IBM also holds joint projects with the Israeli military’s Computer Service and Cyber Defense Divisions, focusing on advanced fields such as Artificial Intelligence (AI) and Machine Learning (ML).1 This collaboration extends to general product development, with IBM actively marketing specialized, AI-enhanced solutions for defense organizations designed to accelerate mission planning and decision support, often trained on military doctrines.9
The depth of this relationship is underscored by the ideological alignment expressed by both parties. Israeli military officers have described Red Hat as a “business partner,” and company executives have similarly publicly acknowledged the Israeli military as their “partner” and “leading customer,” expressing “great pride” in enhancing their capabilities.2 Such statements negate any possibility that the relationship is merely incidental or general commercial activity.
IBM’s influence extends beyond direct IDF contracts into the broader Israeli defense industrial base.
The company offers its hybrid cloud application platform, Red Hat OpenShift, to government ministries and state-owned defense companies, including major arms manufacturers such as Israel Aerospace Industries (IAI) and Rafael Advanced Defense Systems.5 IAI and Rafael are crucial to the production of core Israeli defense and missile systems, including the Iron Dome and Spike missiles.3 The provision of critical cloud infrastructure to these entities, even if general-purpose, supports the production and logistical continuity of weapon systems used in military operations.
Although specific components of IBM software integrated into weapon systems are not confirmed, IBM’s general focus on AI-driven supply chain visibility and optimization for the defense industry 12 implies a substantial role in the logistical continuity of the broader Israeli defense sector.
Table 2: Log of Key IBM/Red Hat Contracts with Israeli Defense and Security Agencies (Estimated Values)
| Year(s) | Client Entity | Service/Product Scope | Estimated Value (USD/NIS) | Source Reference |
|---|---|---|---|---|
| 2017 (Ongoing) | PIBA | Design/Operation of Eitan System (Population Registry) | NIS 840M (Contracted 2018) / $240M (2017 estimate) | 2 |
| 2017 | Israeli Military Network | Establishment of Operational Cloud Infrastructure | Tens of millions of Shekels | 1 |
| 2011 | IMOD | Supply of Storage and Central Servers | Hundreds of millions of US dollars | 1 |
| 2008 (3 Years) | Israeli Military | Provision of Servers (Central) | US$60 million | 1 |
| 2016 | Israel Police | Sole Supplier of Software/Hardware Maintenance | NIS 3 million / Contract Exempt from Tender | 1 |
IBM’s most profound and systematically documented complicity lies in its operation of the central databases that form the informational infrastructure for Israel’s system of population control, movement restrictions, and differential rights enforcement.

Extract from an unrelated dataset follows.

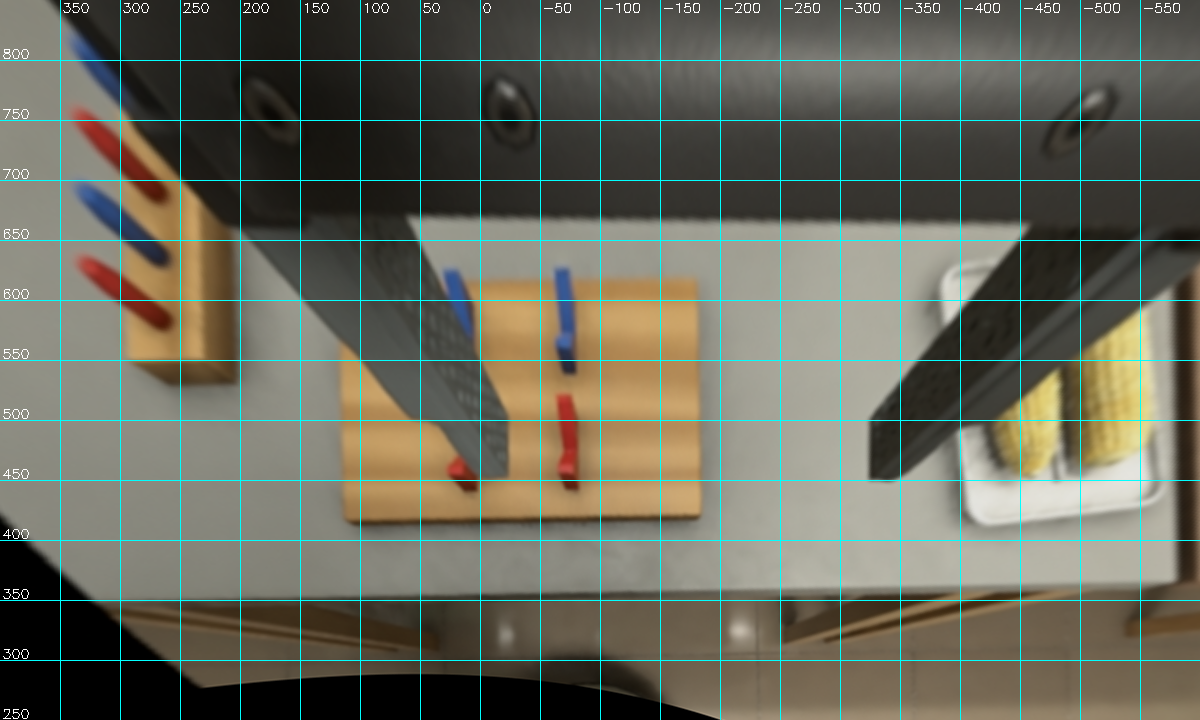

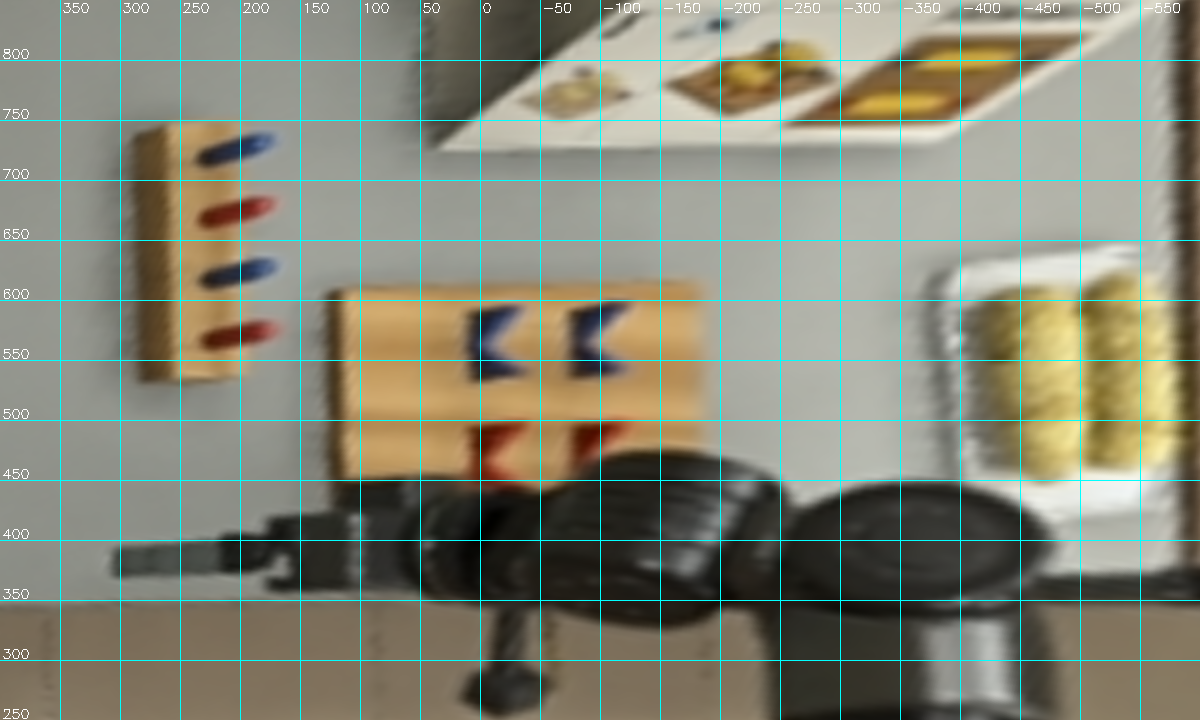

The core evidence of complicity in the apparatus of apartheid rests on IBM’s role in the “Eitan System,” which it designed and operates for the Population, Immigration, and Borders Authority (PIBA).1 Eitan functions as the central database and management system for Israel’s national population registry and biometric database.1
This database records highly sensitive personal information, critically including the ethnic and religious identities of all residents—both citizens and non-citizens—within Israel and the territories under its control, including the occupied Palestinian territories (West Bank, East Jerusalem, Gaza) and the occupied Syrian Golan.2 This data is used for government-issued ID cards, which are required by law for all residents.2 IBM has held the responsibility for operating the Eitan System since 2019, replacing a previous provider. This commitment is long-term, with the remaining contract value estimated at approximately NIS 383 million and expected to end only in 2035.5
The data stored and managed by the Eitan System is not merely archival; it is actively used to operationalize the military rule and permit regime. The system is deployed and utilized at all official crossings and main Israeli checkpoints in the occupied West Bank and Jerusalem.1 This includes critical access points such as the Allenby Bridge Crossing to Jordan, the only official international egress point for West Bank Palestinians, and checkpoints related to the Gaza Strip, such as Erez.1
The information held in PIBA’s database is routinely employed to enforce systematic discrimination among the different population groups under Israeli control.2 This allows the state to fragment Palestinian society, assign differential legal jurisdictions (civilian law versus military law), and strictly restrict fundamental rights, including where Palestinians may live, work, and travel, who they may marry, and their access to government services through the repressive permit system.2 The documentation of all crossings and movement data stored by IBM’s system significantly enhances Israel’s ubiquitous surveillance networks, which have been historically exploited to target individuals for extortion or political pressure.1
The commitment to operating the PIBA system until 2035 means that the critical infrastructure underpinning Israel’s differential rights and permit regime is structurally dependent on IBM’s maintenance and data architecture.5 The replacement of such a complex, indispensable national registry system would be logistically and financially crippling for the Israeli administration, illustrating the non-incidental, highly entrenched nature of IBM’s complicity.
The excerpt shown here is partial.